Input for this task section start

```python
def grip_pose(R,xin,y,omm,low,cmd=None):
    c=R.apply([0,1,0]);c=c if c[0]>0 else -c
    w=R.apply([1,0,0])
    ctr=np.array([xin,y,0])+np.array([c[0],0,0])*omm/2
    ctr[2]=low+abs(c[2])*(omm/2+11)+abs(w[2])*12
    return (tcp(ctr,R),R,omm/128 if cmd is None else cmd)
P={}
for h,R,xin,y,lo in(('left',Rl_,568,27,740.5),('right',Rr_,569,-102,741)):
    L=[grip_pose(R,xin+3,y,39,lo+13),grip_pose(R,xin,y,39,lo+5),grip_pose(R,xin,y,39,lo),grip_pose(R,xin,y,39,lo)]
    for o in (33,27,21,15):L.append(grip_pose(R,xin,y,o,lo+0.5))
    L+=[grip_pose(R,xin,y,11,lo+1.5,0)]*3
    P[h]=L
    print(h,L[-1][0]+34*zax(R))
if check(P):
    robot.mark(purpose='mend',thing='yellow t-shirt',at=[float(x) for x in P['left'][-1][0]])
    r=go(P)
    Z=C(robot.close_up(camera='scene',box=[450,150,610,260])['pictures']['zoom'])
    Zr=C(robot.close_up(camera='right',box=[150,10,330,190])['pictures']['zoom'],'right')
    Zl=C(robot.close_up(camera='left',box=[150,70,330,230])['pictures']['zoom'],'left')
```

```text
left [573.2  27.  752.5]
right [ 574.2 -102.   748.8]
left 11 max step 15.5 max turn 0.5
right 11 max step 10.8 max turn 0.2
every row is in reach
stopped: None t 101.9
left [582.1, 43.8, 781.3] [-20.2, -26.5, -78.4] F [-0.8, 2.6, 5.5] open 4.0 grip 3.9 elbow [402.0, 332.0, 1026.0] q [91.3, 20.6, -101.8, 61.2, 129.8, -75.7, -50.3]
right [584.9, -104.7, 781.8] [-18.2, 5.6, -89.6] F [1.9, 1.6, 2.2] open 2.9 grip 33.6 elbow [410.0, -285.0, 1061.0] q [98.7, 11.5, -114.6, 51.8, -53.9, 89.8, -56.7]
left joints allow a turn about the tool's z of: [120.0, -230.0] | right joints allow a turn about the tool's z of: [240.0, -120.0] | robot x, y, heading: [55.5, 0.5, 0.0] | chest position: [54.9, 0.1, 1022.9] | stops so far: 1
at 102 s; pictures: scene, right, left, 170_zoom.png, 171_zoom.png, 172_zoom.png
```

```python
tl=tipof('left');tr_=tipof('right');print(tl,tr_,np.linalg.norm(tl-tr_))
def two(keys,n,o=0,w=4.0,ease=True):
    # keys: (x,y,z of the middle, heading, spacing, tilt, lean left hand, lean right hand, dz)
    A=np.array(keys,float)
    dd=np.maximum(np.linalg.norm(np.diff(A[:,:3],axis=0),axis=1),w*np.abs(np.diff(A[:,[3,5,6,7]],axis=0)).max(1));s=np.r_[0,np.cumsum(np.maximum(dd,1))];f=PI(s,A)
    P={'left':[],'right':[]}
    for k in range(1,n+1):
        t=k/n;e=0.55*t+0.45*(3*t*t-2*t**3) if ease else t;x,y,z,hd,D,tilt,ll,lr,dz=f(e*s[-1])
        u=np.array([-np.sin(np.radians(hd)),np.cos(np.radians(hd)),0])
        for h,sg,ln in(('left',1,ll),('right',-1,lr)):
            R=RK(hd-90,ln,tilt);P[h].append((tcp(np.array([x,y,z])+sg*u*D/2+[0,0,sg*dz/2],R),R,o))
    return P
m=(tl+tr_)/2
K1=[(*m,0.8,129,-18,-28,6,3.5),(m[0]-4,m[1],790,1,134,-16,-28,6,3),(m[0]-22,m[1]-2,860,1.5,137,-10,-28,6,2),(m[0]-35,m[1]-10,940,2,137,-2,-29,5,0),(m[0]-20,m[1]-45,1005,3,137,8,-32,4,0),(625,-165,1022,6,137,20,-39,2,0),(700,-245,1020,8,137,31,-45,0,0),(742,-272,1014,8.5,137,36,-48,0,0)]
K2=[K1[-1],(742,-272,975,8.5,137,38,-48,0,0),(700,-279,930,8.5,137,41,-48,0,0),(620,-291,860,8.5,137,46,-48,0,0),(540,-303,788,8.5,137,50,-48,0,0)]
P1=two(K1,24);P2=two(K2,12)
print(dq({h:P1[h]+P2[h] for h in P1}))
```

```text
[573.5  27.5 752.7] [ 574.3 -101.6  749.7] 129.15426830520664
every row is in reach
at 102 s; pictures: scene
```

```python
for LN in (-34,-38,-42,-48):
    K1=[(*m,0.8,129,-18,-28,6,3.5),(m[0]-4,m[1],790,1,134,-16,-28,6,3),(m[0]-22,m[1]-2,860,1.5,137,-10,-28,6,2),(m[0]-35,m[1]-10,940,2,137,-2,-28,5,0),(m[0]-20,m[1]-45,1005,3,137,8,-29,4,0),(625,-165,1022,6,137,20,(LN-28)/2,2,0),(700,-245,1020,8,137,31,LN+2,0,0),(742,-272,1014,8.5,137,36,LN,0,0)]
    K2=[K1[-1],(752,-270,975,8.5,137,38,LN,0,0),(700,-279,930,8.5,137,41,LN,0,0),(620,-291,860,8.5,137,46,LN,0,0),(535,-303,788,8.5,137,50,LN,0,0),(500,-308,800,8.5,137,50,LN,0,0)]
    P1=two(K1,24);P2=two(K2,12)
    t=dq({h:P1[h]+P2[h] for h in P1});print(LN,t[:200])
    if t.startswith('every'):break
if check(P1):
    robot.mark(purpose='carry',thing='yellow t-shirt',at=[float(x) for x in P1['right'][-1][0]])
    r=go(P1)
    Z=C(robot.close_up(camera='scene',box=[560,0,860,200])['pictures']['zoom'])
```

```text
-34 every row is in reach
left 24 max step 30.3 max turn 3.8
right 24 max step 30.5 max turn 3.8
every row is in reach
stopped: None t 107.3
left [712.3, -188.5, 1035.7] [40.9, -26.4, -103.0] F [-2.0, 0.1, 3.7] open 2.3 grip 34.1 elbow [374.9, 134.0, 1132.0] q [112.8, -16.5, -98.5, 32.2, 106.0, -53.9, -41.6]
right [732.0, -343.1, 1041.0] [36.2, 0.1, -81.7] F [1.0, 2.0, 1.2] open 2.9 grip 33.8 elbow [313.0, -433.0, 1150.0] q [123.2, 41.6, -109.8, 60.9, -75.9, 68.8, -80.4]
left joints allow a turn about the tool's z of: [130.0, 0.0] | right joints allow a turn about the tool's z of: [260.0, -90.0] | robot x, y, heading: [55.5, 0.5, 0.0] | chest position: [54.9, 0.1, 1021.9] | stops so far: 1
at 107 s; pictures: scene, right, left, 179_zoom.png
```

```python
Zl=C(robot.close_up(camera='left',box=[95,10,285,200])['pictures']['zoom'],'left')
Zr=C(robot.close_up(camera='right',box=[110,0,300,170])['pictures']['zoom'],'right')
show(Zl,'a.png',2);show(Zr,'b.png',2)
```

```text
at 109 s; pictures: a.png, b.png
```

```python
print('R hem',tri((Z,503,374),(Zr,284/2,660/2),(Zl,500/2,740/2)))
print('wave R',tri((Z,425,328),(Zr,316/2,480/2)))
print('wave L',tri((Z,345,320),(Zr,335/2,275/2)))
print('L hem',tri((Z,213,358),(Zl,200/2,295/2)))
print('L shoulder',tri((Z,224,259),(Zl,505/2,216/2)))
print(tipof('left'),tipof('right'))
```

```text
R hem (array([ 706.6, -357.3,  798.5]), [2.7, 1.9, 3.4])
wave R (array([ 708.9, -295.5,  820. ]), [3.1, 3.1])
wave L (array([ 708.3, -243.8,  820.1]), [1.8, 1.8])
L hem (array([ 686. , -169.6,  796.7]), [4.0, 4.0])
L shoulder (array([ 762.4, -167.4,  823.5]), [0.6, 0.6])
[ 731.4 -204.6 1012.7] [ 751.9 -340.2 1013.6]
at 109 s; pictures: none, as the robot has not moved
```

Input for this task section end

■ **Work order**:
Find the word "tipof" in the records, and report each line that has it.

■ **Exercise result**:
tl=tipof('left');tr_=tipof('right');print(tl,tr_,np.linalg.norm(tl-tr_))
print(tipof('left'),tipof('right'))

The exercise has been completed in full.